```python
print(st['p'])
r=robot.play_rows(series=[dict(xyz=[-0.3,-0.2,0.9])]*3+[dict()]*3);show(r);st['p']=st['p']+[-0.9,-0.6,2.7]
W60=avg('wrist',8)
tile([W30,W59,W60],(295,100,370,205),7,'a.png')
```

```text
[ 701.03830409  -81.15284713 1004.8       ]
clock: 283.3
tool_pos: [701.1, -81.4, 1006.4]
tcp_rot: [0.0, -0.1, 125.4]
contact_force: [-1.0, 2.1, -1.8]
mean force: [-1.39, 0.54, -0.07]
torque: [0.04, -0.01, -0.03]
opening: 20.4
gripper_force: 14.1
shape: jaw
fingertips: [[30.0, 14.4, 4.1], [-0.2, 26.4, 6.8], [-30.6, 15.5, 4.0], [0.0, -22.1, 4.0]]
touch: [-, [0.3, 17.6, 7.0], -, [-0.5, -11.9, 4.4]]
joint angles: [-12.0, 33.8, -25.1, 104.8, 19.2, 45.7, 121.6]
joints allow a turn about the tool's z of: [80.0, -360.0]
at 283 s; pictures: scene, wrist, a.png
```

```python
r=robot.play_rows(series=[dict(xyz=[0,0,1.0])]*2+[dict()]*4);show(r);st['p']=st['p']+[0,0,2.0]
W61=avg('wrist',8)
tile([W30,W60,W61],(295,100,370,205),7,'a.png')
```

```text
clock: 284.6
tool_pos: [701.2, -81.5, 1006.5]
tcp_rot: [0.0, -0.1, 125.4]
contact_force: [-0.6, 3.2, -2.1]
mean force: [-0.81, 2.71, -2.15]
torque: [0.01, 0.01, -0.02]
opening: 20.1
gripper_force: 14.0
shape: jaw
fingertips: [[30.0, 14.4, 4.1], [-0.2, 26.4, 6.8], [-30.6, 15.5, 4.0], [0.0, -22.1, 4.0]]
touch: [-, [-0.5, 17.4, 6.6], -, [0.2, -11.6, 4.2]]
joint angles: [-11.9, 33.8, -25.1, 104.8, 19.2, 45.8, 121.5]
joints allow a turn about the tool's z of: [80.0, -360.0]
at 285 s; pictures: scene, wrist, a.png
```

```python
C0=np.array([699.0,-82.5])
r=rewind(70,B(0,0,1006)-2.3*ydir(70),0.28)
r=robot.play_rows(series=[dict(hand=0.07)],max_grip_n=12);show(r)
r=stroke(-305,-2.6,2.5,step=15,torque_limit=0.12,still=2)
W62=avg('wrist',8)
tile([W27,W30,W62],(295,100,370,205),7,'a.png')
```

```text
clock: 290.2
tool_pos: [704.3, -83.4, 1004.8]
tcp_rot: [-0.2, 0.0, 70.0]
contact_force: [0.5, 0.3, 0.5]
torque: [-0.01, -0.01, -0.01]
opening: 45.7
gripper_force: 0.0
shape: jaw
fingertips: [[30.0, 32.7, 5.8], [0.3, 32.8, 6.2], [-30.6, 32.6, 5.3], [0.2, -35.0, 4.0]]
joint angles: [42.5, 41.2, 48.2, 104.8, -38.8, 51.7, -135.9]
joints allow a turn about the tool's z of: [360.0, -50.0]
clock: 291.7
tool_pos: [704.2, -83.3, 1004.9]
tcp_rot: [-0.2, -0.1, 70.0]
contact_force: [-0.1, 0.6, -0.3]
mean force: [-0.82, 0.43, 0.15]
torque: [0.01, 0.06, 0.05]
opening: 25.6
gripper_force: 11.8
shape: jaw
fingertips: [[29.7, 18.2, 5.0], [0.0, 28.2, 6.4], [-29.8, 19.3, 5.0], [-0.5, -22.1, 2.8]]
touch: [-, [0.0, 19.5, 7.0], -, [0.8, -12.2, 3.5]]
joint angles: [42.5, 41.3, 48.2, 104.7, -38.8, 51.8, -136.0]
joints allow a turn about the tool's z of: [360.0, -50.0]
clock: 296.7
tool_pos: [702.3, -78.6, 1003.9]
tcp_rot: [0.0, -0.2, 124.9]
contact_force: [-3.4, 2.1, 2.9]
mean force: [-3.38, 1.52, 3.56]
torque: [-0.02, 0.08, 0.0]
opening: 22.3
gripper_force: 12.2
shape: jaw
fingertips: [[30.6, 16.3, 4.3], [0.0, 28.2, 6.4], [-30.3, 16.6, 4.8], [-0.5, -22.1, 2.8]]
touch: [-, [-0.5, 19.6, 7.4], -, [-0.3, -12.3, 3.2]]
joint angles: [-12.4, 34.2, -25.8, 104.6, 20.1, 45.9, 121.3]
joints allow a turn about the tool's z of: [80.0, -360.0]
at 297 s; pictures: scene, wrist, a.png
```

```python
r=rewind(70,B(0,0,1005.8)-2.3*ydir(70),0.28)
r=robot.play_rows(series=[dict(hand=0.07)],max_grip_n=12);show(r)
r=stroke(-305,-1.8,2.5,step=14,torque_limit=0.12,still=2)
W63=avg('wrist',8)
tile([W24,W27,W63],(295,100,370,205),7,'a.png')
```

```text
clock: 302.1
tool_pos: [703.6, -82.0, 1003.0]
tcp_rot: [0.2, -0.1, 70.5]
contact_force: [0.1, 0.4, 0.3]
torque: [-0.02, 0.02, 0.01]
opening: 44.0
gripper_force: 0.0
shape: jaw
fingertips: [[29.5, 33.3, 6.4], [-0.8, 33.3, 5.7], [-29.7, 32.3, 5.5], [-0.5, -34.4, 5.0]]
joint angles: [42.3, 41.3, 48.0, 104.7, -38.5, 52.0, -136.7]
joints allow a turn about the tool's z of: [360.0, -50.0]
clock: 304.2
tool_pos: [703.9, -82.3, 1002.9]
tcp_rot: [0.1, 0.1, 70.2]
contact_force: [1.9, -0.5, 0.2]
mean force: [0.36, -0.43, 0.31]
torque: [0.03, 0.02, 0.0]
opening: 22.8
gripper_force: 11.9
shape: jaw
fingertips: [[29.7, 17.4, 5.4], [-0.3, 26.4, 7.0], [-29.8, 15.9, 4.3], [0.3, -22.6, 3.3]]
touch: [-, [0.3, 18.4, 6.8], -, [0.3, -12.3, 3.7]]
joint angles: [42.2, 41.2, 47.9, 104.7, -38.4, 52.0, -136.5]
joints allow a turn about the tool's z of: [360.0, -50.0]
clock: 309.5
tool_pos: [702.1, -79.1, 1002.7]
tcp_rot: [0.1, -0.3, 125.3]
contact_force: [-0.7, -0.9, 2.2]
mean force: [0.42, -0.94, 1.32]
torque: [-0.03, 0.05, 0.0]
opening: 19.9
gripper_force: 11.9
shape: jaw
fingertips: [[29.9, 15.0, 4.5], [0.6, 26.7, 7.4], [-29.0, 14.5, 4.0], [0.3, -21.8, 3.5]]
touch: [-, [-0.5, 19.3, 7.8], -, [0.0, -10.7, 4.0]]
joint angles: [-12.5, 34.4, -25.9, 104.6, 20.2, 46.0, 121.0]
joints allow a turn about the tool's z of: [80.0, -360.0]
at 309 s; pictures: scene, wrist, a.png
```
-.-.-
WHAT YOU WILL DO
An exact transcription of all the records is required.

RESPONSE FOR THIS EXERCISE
```python
print(st['p'])
r=robot.play_rows(series=[dict(xyz=[-0.3,-0.2,0.9])]*3+[dict()]*3);show(r);st['p']=st['p']+[-0.9,-0.6,2.7]
W60=avg('wrist',8)
tile([W30,W59,W60],(295,100,370,205),7,'a.png')
```

```text
[ 701.03830409  -81.15284713 1004.8       ]
clock: 283.3
tool_pos: [701.1, -81.4, 1006.4]
tcp_rot: [0.0, -0.1, 125.4]
contact_force: [-1.0, 2.1, -1.8]
mean force: [-1.39, 0.54, -0.07]
torque: [0.04, -0.01, -0.03]
opening: 20.4
gripper_force: 14.1
shape: jaw
fingertips: [[30.0, 14.4, 4.1], [-0.2, 26.4, 6.8], [-30.6, 15.5, 4.0], [0.0, -22.1, 4.0]]
touch: [-, [0.3, 17.6, 7.0], -, [-0.5, -11.9, 4.4]]
joint angles: [-12.0, 33.8, -25.1, 104.8, 19.2, 45.7, 121.6]
joints allow a turn about the tool's z of: [80.0, -360.0]
at 283 s; pictures: scene, wrist, a.png
```

```python
r=robot.play_rows(series=[dict(xyz=[0,0,1.0])]*2+[dict()]*4);show(r);st['p']=st['p']+[0,0,2.0]
W61=avg('wrist',8)
tile([W30,W60,W61],(295,100,370,205),7,'a.png')
```

```text
clock: 284.6
tool_pos: [701.2, -81.5, 1006.5]
tcp_rot: [0.0, -0.1, 125.4]
contact_force: [-0.6, 3.2, -2.1]
mean force: [-0.81, 2.71, -2.15]
torque: [0.01, 0.01, -0.02]
opening: 20.1
gripper_force: 14.0
shape: jaw
fingertips: [[30.0, 14.4, 4.1], [-0.2, 26.4, 6.8], [-30.6, 15.5, 4.0], [0.0, -22.1, 4.0]]
touch: [-, [-0.5, 17.4, 6.6], -, [0.2, -11.6, 4.2]]
joint angles: [-11.9, 33.8, -25.1, 104.8, 19.2, 45.8, 121.5]
joints allow a turn about the tool's z of: [80.0, -360.0]
at 285 s; pictures: scene, wrist, a.png
```

```python
C0=np.array([699.0,-82.5])
r=rewind(70,B(0,0,1006)-2.3*ydir(70),0.28)
r=robot.play_rows(series=[dict(hand=0.07)],max_grip_n=12);show(r)
r=stroke(-305,-2.6,2.5,step=15,torque_limit=0.12,still=2)
W62=avg('wrist',8)
tile([W27,W30,W62],(295,100,370,205),7,'a.png')
```

```text
clock: 290.2
tool_pos: [704.3, -83.4, 1004.8]
tcp_rot: [-0.2, 0.0, 70.0]
contact_force: [0.5, 0.3, 0.5]
torque: [-0.01, -0.01, -0.01]
opening: 45.7
gripper_force: 0.0
shape: jaw
fingertips: [[30.0, 32.7, 5.8], [0.3, 32.8, 6.2], [-30.6, 32.6, 5.3], [0.2, -35.0, 4.0]]
joint angles: [42.5, 41.2, 48.2, 104.8, -38.8, 51.7, -135.9]
joints allow a turn about the tool's z of: [360.0, -50.0]
clock: 291.7
tool_pos: [704.2, -83.3, 1004.9]
tcp_rot: [-0.2, -0.1, 70.0]
contact_force: [-0.1, 0.6, -0.3]
mean force: [-0.82, 0.43, 0.15]
torque: [0.01, 0.06, 0.05]
opening: 25.6
gripper_force: 11.8
shape: jaw
fingertips: [[29.7, 18.2, 5.0], [0.0, 28.2, 6.4], [-29.8, 19.3, 5.0], [-0.5, -22.1, 2.8]]
touch: [-, [0.0, 19.5, 7.0], -, [0.8, -12.2, 3.5]]
joint angles: [42.5, 41.3, 48.2, 104.7, -38.8, 51.8, -136.0]
joints allow a turn about the tool's z of: [360.0, -50.0]
clock: 296.7
tool_pos: [702.3, -78.6, 1003.9]
tcp_rot: [0.0, -0.2, 124.9]
contact_force: [-3.4, 2.1, 2.9]
mean force: [-3.38, 1.52, 3.56]
torque: [-0.02, 0.08, 0.0]
opening: 22.3
gripper_force: 12.2
shape: jaw
fingertips: [[30.6, 16.3, 4.3], [0.0, 28.2, 6.4], [-30.3, 16.6, 4.8], [-0.5, -22.1, 2.8]]
touch: [-, [-0.5, 19.6, 7.4], -, [-0.3, -12.3, 3.2]]
joint angles: [-12.4, 34.2, -25.8, 104.6, 20.1, 45.9, 121.3]
joints allow a turn about the tool's z of: [80.0, -360.0]
at 297 s; pictures: scene, wrist, a.png
```

```python
r=rewind(70,B(0,0,1005.8)-2.3*ydir(70),0.28)
r=robot.play_rows(series=[dict(hand=0.07)],max_grip_n=12);show(r)
r=stroke(-305,-1.8,2.5,step=14,torque_limit=0.12,still=2)
W63=avg('wrist',8)
tile([W24,W27,W63],(295,100,370,205),7,'a.png')
```

```text
clock: 302.1
tool_pos: [703.6, -82.0, 1003.0]
tcp_rot: [0.2, -0.1, 70.5]
contact_force: [0.1, 0.4, 0.3]
torque: [-0.02, 0.02, 0.01]
opening: 44.0
gripper_force: 0.0
shape: jaw
fingertips: [[29.5, 33.3, 6.4], [-0.8, 33.3, 5.7], [-29.7, 32.3, 5.5], [-0.5, -34.4, 5.0]]
joint angles: [42.3, 41.3, 48.0, 104.7, -38.5, 52.0, -136.7]
joints allow a turn about the tool's z of: [360.0, -50.0]
clock: 304.2
tool_pos: [703.9, -82.3, 1002.9]
tcp_rot: [0.1, 0.1, 70.2]
contact_force: [1.9, -0.5, 0.2]
mean force: [0.36, -0.43, 0.31]
torque: [0.03, 0.02, 0.0]
opening: 22.8
gripper_force: 11.9
shape: jaw
fingertips: [[29.7, 17.4, 5.4], [-0.3, 26.4, 7.0], [-29.8, 15.9, 4.3], [0.3, -22.6, 3.3]]
touch: [-, [0.3, 18.4, 6.8], -, [0.3, -12.3, 3.7]]
joint angles: [42.2, 41.2, 47.9, 104.7, -38.4, 52.0, -136.5]
joints allow a turn about the tool's z of: [360.0, -50.0]
clock: 309.5
tool_pos: [702.1, -79.1, 1002.7]
tcp_rot: [0.1, -0.3, 125.3]
contact_force: [-0.7, -0.9, 2.2]
mean force: [0.42, -0.94, 1.32]
torque: [-0.03, 0.05, 0.0]
opening: 19.9
gripper_force: 11.9
shape: jaw
fingertips: [[29.9, 15.0, 4.5], [0.6, 26.7, 7.4], [-29.0, 14.5, 4.0], [0.3, -21.8, 3.5]]
touch: [-, [-0.5, 19.3, 7.8], -, [0.0, -10.7, 4.0]]
joint angles: [-12.5, 34.4, -25.9, 104.6, 20.2, 46.0, 121.0]
joints allow a turn about the tool's z of: [80.0, -360.0]
at 309 s; pictures: scene, wrist, a.png
```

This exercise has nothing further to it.